La revue *Mots. Les langages du politique* souhaite publier en mars 2016 un
dossier consacré au geste en tant qu’élément non discursif de langage,
d’expression et de communication politiques. « Mouvement du corps […]
visant à exprimer quelque chose » (*Le Petit Robert*, 1982, p. 865), le
geste visé ici n’est pas celui des études sur la « gestuelle » des
personnalités politiques ni celui, coverbal, qui accompagne la parole (cf.
les travaux de G. Calbris) ou se substitue au message verbal dans une
interaction (le geste dit « emblématique » ou « quasi-linguistique »,
marqué culturellement et compréhensible sans la parole).

La gestualité qui retient notre attention s’apparente à ce que les auteurs
de l’ouvrage *Des gestes en politique… *(Ambroise-Rendu, D’Almeida et
Edelman, 2006, p. 11) appellent les « gestiques » (« ces gestes considérés
comme moyens délibérés et organisés d’expression, sorte de langage
possédant sa grammaire propre »).
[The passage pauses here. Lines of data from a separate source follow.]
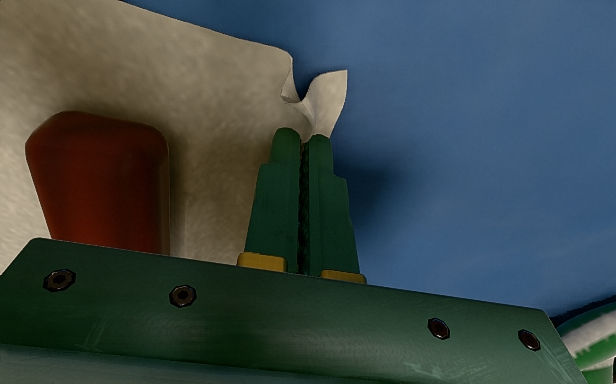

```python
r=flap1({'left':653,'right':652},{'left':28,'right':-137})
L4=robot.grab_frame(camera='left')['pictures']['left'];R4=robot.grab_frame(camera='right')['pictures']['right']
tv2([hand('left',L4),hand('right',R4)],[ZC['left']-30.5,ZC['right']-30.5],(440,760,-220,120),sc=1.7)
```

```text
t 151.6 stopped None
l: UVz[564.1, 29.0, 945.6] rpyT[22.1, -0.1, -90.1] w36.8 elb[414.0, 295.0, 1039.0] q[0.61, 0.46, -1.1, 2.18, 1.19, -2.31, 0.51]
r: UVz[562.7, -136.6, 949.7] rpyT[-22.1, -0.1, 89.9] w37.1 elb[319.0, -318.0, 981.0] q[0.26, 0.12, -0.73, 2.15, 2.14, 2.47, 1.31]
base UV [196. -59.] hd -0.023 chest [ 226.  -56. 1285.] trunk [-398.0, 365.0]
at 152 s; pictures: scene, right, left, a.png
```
Ce sont par conséquent des gestes
conscients, volontaires, intentionnels, démonstratifs, revendiqués,
conventionnels, appris, repris, ritualisés, et qui, effectués
individuellement ou collectivement, dans une mise en scène ou une forme de
théâtralité, permettent une expression militante, marquent une identité ou
affirment une appartenance à un groupe ou à une communauté ; ceux qui
constituent des signes visibles, ostentatoires de ralliement, d’engagement
ou de reconnaissance, disent une cause, expriment une allégeance, appellent
à la mobilisation ou servent à résister ou à protester. Généralement dotés
d’une forte charge symbolique ou émotionnelle, ces gestes identitaires
traduisent l’incorporation d’une discipline et portent souvent la marque
d’une codification.

On pense en tout premier lieu à des gestes de protestation ou de salut,
comme le poing levé fermé utilisé par les communistes allemands à partir de
la République de Weimar (Vergnon, 2005), signe opposé au bras levé et à la
main tendue des fascistes, puis des nazis ; aux gestes de victoire (index
et majeur en V, paume vers l’avant) ou aux gestes d’allégeance, comme le
serment politique – celui du jeu de Paume en 1789 (Duccini, 2006).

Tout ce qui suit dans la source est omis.